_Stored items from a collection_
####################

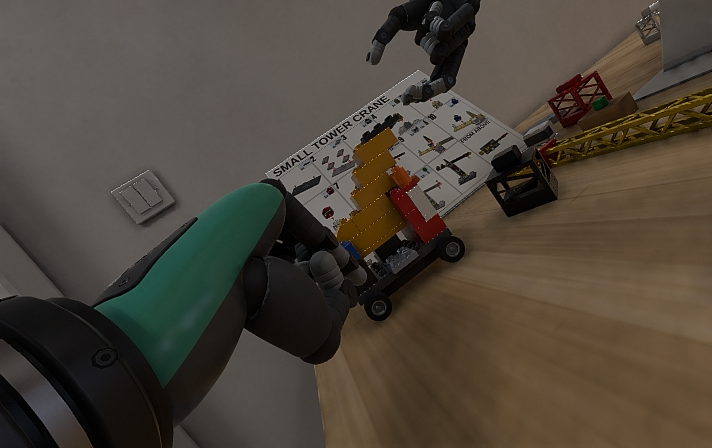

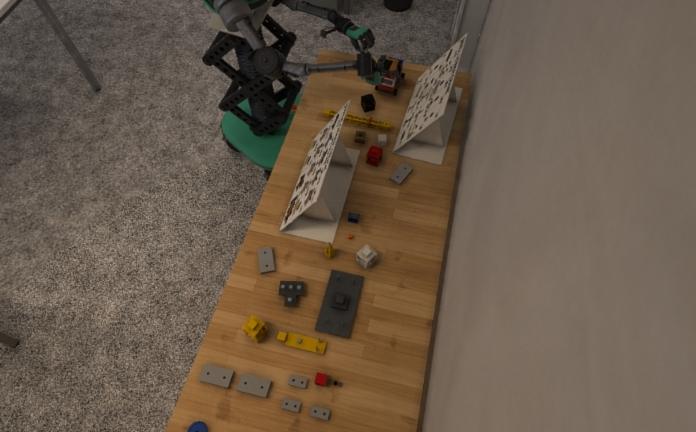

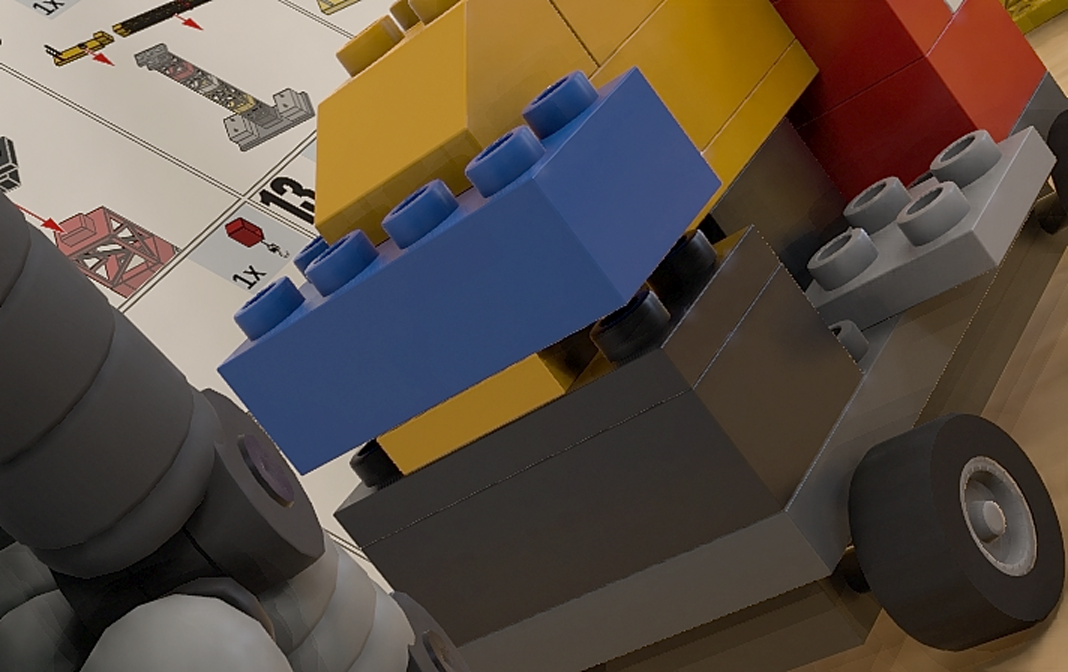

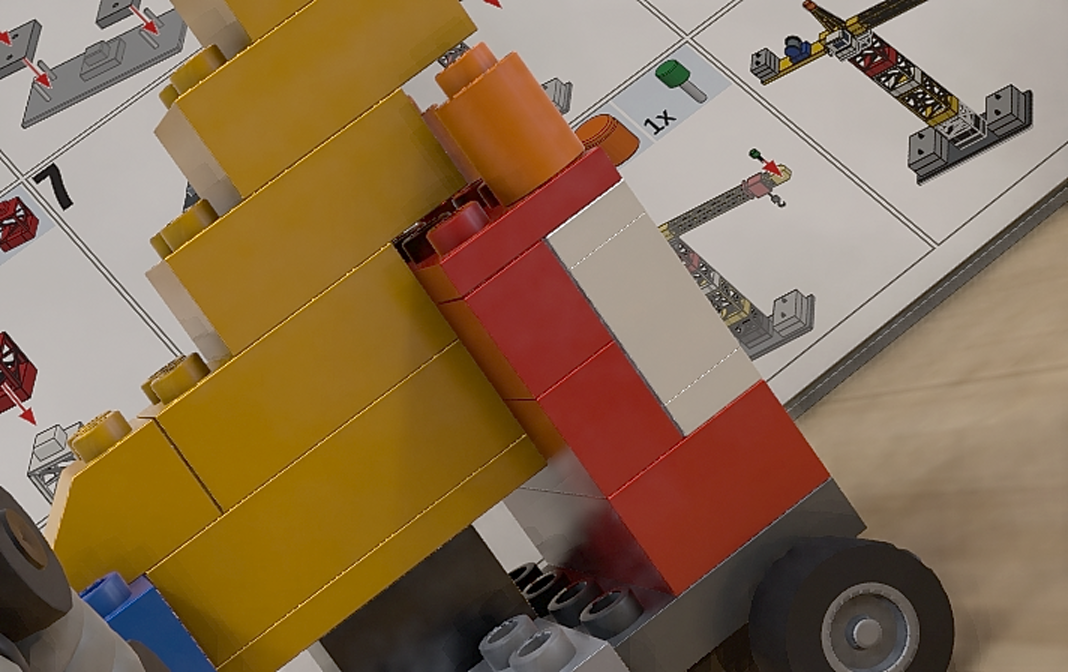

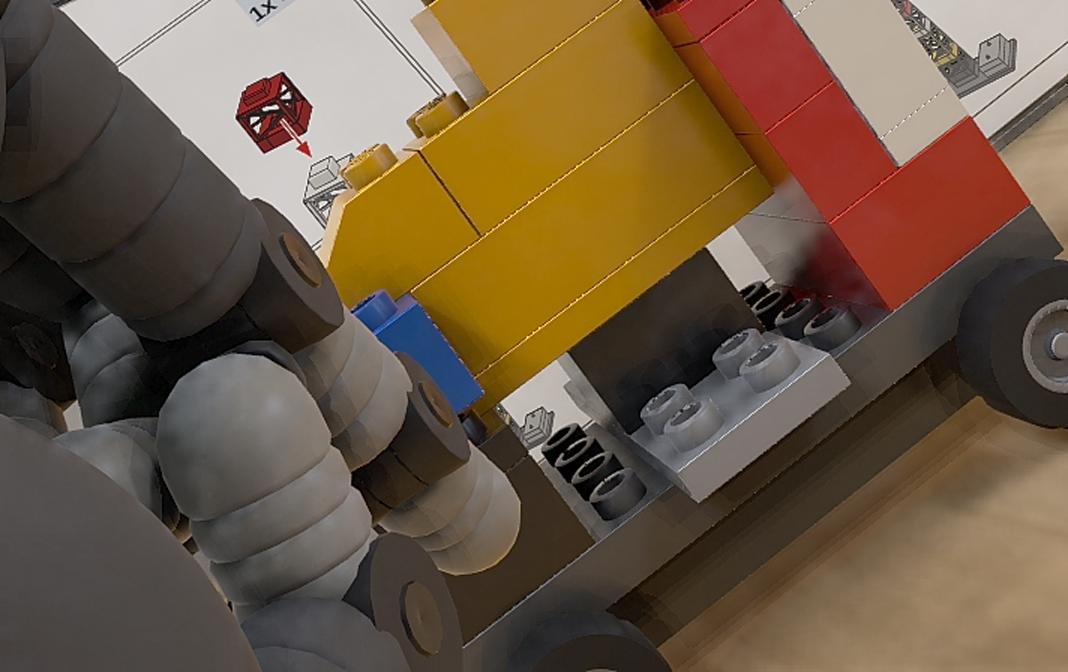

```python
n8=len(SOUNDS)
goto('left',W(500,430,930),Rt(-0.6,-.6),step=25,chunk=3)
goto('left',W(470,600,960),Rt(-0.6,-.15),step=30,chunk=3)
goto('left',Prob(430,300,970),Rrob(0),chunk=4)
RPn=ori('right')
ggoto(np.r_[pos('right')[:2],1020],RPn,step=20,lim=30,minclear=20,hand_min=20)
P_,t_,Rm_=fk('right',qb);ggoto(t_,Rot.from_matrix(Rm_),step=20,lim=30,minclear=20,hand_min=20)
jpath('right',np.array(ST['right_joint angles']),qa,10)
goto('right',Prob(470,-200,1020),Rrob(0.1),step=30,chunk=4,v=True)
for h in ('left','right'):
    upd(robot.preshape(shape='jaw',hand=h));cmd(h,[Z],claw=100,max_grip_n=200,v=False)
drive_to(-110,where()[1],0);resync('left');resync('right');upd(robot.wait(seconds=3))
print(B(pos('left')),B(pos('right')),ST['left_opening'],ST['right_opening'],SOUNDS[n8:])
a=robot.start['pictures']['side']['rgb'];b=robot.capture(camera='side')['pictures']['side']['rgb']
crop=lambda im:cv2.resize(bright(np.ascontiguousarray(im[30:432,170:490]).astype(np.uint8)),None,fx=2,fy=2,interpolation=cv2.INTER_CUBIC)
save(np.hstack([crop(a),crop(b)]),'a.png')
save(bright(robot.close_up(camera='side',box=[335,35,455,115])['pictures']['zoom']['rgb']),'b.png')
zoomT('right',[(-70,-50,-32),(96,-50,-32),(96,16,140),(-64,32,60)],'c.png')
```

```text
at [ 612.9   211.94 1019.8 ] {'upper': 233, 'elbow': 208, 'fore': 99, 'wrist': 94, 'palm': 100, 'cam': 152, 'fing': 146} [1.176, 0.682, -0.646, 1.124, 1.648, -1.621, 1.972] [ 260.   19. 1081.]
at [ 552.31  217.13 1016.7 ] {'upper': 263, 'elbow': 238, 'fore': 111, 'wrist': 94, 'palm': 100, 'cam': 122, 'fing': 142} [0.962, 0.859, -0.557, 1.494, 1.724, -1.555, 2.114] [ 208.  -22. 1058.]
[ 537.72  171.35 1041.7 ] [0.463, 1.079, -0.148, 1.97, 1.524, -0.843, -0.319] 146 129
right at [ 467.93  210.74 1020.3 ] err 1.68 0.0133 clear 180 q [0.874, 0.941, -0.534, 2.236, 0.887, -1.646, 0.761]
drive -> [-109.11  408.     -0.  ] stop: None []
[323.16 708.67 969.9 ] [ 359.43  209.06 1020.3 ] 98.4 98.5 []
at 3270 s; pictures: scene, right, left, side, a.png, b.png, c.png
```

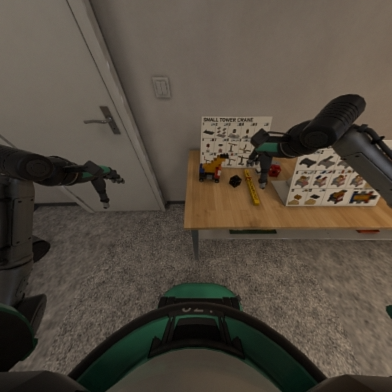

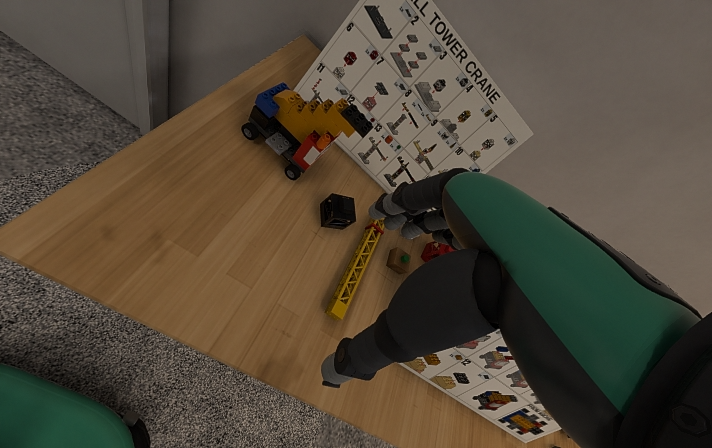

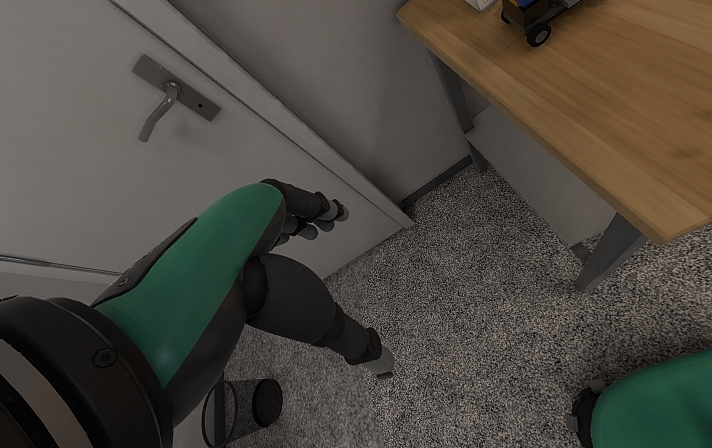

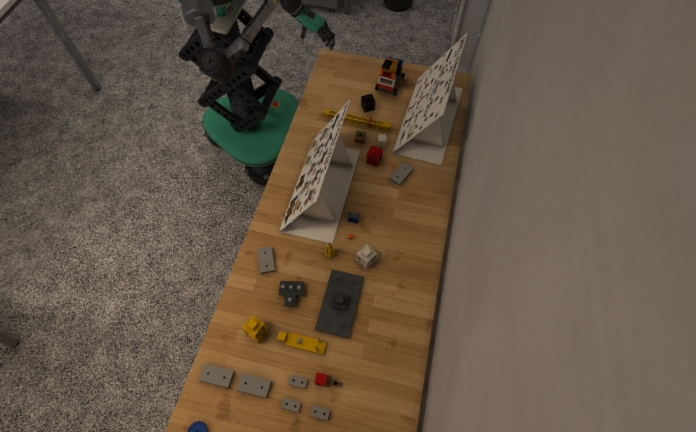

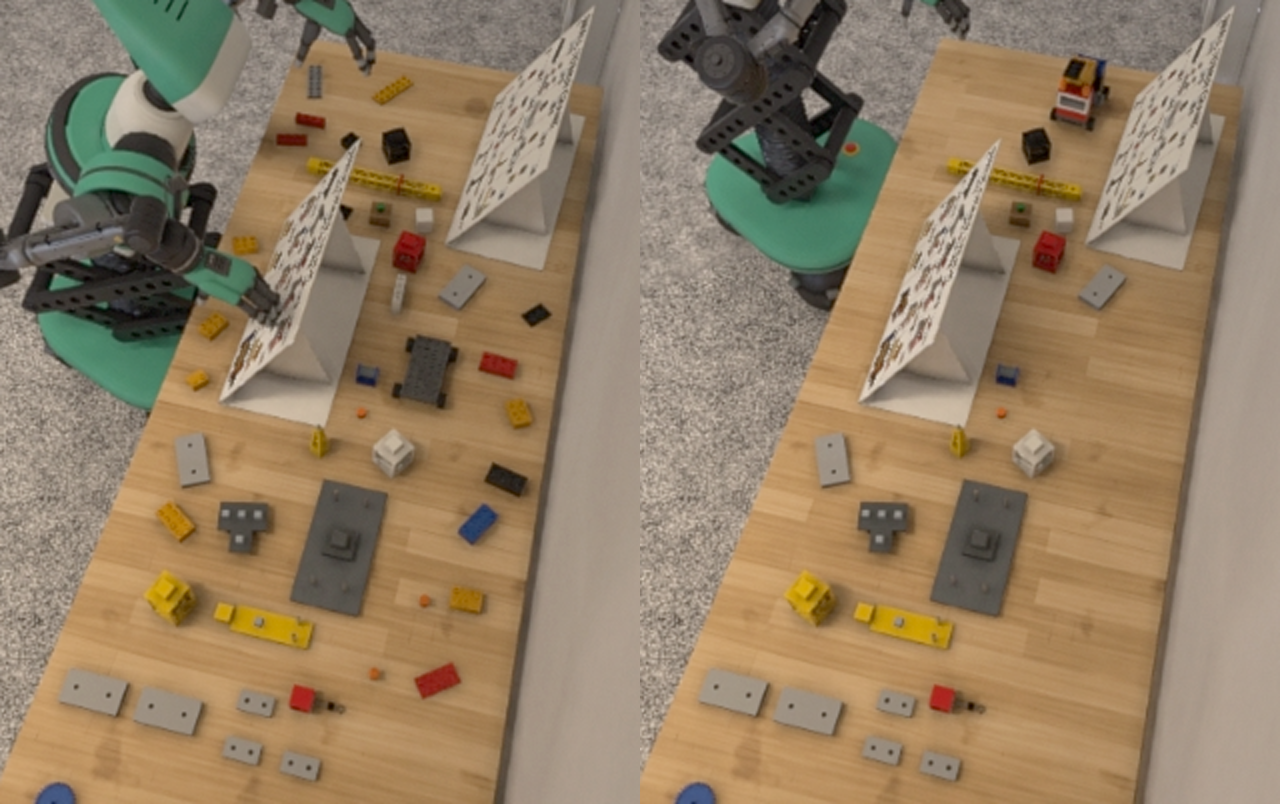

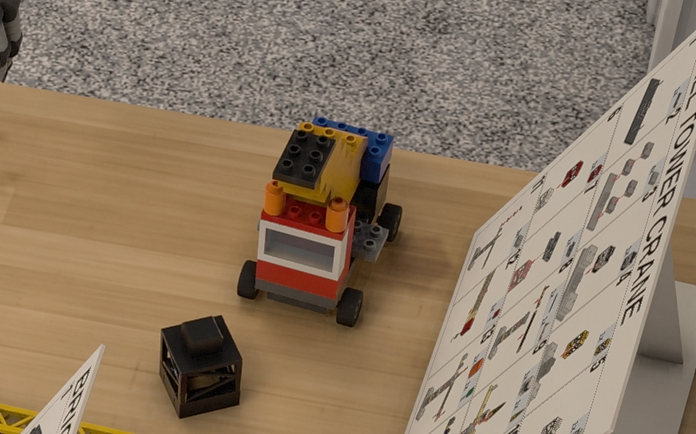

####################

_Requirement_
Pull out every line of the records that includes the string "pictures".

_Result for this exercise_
a=robot.start['pictures']['side']['rgb'];b=robot.capture(camera='side')['pictures']['side']['rgb']
save(bright(robot.close_up(camera='side',box=[335,35,455,115])['pictures']['zoom']['rgb']),'b.png')
at 3270 s; pictures: scene, right, left, side, a.png, b.png, c.png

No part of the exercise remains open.